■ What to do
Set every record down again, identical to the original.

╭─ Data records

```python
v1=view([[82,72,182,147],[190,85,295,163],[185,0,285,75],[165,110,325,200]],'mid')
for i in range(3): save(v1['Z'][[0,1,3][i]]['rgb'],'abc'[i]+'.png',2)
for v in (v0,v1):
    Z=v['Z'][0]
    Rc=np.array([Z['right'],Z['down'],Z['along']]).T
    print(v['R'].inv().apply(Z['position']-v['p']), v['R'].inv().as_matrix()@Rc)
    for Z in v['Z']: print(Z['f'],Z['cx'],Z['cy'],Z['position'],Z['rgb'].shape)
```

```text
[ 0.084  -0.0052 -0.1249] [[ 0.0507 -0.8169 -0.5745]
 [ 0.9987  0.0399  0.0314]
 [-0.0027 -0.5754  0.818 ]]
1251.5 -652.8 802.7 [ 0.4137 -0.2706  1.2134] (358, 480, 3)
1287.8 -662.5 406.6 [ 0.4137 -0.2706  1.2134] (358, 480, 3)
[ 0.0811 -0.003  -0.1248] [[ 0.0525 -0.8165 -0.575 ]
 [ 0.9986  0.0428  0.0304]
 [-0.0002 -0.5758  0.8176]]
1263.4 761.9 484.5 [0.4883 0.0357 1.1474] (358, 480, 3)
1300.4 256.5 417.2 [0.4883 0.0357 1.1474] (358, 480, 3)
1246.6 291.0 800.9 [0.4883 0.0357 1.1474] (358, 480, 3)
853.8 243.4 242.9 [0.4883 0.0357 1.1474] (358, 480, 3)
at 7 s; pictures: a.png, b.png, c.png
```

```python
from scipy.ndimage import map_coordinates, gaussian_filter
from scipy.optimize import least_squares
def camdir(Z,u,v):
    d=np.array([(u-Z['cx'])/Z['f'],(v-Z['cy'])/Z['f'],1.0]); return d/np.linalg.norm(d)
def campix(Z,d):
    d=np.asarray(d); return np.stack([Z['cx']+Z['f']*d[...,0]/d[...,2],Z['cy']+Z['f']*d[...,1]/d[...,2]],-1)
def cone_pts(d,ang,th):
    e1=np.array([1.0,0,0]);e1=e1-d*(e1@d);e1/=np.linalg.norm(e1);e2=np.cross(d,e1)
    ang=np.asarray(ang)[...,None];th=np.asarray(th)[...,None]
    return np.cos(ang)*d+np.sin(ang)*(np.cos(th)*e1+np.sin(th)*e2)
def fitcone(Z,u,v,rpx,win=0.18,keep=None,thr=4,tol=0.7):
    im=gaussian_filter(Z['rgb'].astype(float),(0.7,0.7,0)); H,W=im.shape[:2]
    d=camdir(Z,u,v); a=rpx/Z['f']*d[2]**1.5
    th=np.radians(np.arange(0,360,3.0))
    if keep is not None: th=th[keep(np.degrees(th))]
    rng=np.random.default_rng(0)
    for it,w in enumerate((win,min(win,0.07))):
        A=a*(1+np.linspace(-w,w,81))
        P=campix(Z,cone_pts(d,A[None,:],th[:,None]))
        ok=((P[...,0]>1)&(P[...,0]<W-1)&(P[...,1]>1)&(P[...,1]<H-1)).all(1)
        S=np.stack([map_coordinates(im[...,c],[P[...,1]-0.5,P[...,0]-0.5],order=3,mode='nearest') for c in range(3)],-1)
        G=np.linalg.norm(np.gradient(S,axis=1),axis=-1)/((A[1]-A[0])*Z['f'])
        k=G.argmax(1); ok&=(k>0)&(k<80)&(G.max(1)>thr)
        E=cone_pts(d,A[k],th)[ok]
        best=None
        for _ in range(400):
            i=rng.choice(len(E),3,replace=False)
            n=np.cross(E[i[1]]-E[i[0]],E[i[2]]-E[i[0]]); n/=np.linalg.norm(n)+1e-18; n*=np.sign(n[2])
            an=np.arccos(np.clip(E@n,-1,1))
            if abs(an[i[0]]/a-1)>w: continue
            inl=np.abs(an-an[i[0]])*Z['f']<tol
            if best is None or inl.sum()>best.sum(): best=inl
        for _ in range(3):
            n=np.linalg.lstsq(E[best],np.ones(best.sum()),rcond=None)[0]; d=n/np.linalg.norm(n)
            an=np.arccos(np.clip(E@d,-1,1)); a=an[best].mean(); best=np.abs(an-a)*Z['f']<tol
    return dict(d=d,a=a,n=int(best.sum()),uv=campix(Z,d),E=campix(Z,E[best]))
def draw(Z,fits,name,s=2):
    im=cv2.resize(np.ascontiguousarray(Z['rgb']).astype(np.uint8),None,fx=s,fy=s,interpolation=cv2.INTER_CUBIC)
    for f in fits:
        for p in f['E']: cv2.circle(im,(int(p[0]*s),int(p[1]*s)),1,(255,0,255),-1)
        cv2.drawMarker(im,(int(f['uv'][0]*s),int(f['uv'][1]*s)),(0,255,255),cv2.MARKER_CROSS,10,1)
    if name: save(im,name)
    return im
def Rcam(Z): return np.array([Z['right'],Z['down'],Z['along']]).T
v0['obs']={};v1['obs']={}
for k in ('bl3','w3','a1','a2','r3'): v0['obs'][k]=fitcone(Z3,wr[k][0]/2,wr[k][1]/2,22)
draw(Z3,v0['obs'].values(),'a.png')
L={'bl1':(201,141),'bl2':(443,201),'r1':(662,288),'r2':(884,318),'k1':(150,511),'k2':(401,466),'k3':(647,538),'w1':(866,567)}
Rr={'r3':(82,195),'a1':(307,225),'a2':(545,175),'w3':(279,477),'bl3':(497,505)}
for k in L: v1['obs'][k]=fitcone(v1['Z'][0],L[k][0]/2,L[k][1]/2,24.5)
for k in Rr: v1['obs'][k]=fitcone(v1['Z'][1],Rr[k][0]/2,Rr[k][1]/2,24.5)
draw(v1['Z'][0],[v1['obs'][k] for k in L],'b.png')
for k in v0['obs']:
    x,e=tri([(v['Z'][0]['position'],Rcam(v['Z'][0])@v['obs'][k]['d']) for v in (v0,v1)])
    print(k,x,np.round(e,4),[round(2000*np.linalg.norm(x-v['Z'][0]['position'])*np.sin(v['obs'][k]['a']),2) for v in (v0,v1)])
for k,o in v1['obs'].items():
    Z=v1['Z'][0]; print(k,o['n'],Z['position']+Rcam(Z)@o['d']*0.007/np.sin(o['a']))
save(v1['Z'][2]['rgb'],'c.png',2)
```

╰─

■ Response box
```python
v1=view([[82,72,182,147],[190,85,295,163],[185,0,285,75],[165,110,325,200]],'mid')
for i in range(3): save(v1['Z'][[0,1,3][i]]['rgb'],'abc'[i]+'.png',2)
for v in (v0,v1):
    Z=v['Z'][0]
    Rc=np.array([Z['right'],Z['down'],Z['along']]).T
    print(v['R'].inv().apply(Z['position']-v['p']), v['R'].inv().as_matrix()@Rc)
    for Z in v['Z']: print(Z['f'],Z['cx'],Z['cy'],Z['position'],Z['rgb'].shape)
```

```text
[ 0.084  -0.0052 -0.1249] [[ 0.0507 -0.8169 -0.5745]
 [ 0.9987  0.0399  0.0314]
 [-0.0027 -0.5754  0.818 ]]
1251.5 -652.8 802.7 [ 0.4137 -0.2706  1.2134] (358, 480, 3)
1287.8 -662.5 406.6 [ 0.4137 -0.2706  1.2134] (358, 480, 3)
[ 0.0811 -0.003  -0.1248] [[ 0.0525 -0.8165 -0.575 ]
 [ 0.9986  0.0428  0.0304]
 [-0.0002 -0.5758  0.8176]]
1263.4 761.9 484.5 [0.4883 0.0357 1.1474] (358, 480, 3)
1300.4 256.5 417.2 [0.4883 0.0357 1.1474] (358, 480, 3)
1246.6 291.0 800.9 [0.4883 0.0357 1.1474] (358, 480, 3)
853.8 243.4 242.9 [0.4883 0.0357 1.1474] (358, 480, 3)
at 7 s; pictures: a.png, b.png, c.png
```

```python
from scipy.ndimage import map_coordinates, gaussian_filter
from scipy.optimize import least_squares
def camdir(Z,u,v):
    d=np.array([(u-Z['cx'])/Z['f'],(v-Z['cy'])/Z['f'],1.0]); return d/np.linalg.norm(d)
def campix(Z,d):
    d=np.asarray(d); return np.stack([Z['cx']+Z['f']*d[...,0]/d[...,2],Z['cy']+Z['f']*d[...,1]/d[...,2]],-1)
def cone_pts(d,ang,th):
    e1=np.array([1.0,0,0]);e1=e1-d*(e1@d);e1/=np.linalg.norm(e1);e2=np.cross(d,e1)
    ang=np.asarray(ang)[...,None];th=np.asarray(th)[...,None]
    return np.cos(ang)*d+np.sin(ang)*(np.cos(th)*e1+np.sin(th)*e2)
def fitcone(Z,u,v,rpx,win=0.18,keep=None,thr=4,tol=0.7):
    im=gaussian_filter(Z['rgb'].astype(float),(0.7,0.7,0)); H,W=im.shape[:2]
    d=camdir(Z,u,v); a=rpx/Z['f']*d[2]**1.5
    th=np.radians(np.arange(0,360,3.0))
    if keep is not None: th=th[keep(np.degrees(th))]
    rng=np.random.default_rng(0)
    for it,w in enumerate((win,min(win,0.07))):
        A=a*(1+np.linspace(-w,w,81))
        P=campix(Z,cone_pts(d,A[None,:],th[:,None]))
        ok=((P[...,0]>1)&(P[...,0]<W-1)&(P[...,1]>1)&(P[...,1]<H-1)).all(1)
        S=np.stack([map_coordinates(im[...,c],[P[...,1]-0.5,P[...,0]-0.5],order=3,mode='nearest') for c in range(3)],-1)
        G=np.linalg.norm(np.gradient(S,axis=1),axis=-1)/((A[1]-A[0])*Z['f'])
        k=G.argmax(1); ok&=(k>0)&(k<80)&(G.max(1)>thr)
        E=cone_pts(d,A[k],th)[ok]
        best=None
        for _ in range(400):
            i=rng.choice(len(E),3,replace=False)
            n=np.cross(E[i[1]]-E[i[0]],E[i[2]]-E[i[0]]); n/=np.linalg.norm(n)+1e-18; n*=np.sign(n[2])
            an=np.arccos(np.clip(E@n,-1,1))
            if abs(an[i[0]]/a-1)>w: continue
            inl=np.abs(an-an[i[0]])*Z['f']<tol
            if best is None or inl.sum()>best.sum(): best=inl
        for _ in range(3):
            n=np.linalg.lstsq(E[best],np.ones(best.sum()),rcond=None)[0]; d=n/np.linalg.norm(n)
            an=np.arccos(np.clip(E@d,-1,1)); a=an[best].mean(); best=np.abs(an-a)*Z['f']<tol
    return dict(d=d,a=a,n=int(best.sum()),uv=campix(Z,d),E=campix(Z,E[best]))
def draw(Z,fits,name,s=2):
    im=cv2.resize(np.ascontiguousarray(Z['rgb']).astype(np.uint8),None,fx=s,fy=s,interpolation=cv2.INTER_CUBIC)
    for f in fits:
        for p in f['E']: cv2.circle(im,(int(p[0]*s),int(p[1]*s)),1,(255,0,255),-1)
        cv2.drawMarker(im,(int(f['uv'][0]*s),int(f['uv'][1]*s)),(0,255,255),cv2.MARKER_CROSS,10,1)
    if name: save(im,name)
    return im
def Rcam(Z): return np.array([Z['right'],Z['down'],Z['along']]).T
v0['obs']={};v1['obs']={}
for k in ('bl3','w3','a1','a2','r3'): v0['obs'][k]=fitcone(Z3,wr[k][0]/2,wr[k][1]/2,22)
draw(Z3,v0['obs'].values(),'a.png')
L={'bl1':(201,141),'bl2':(443,201),'r1':(662,288),'r2':(884,318),'k1':(150,511),'k2':(401,466),'k3':(647,538),'w1':(866,567)}
Rr={'r3':(82,195),'a1':(307,225),'a2':(545,175),'w3':(279,477),'bl3':(497,505)}
for k in L: v1['obs'][k]=fitcone(v1['Z'][0],L[k][0]/2,L[k][1]/2,24.5)
for k in Rr: v1['obs'][k]=fitcone(v1['Z'][1],Rr[k][0]/2,Rr[k][1]/2,24.5)
draw(v1['Z'][0],[v1['obs'][k] for k in L],'b.png')
for k in v0['obs']:
    x,e=tri([(v['Z'][0]['position'],Rcam(v['Z'][0])@v['obs'][k]['d']) for v in (v0,v1)])
    print(k,x,np.round(e,4),[round(2000*np.linalg.norm(x-v['Z'][0]['position'])*np.sin(v['obs'][k]['a']),2) for v in (v0,v1)])
for k,o in v1['obs'].items():
    Z=v1['Z'][0]; print(k,o['n'],Z['position']+Rcam(Z)@o['d']*0.007/np.sin(o['a']))
save(v1['Z'][2]['rgb'],'c.png',2)
```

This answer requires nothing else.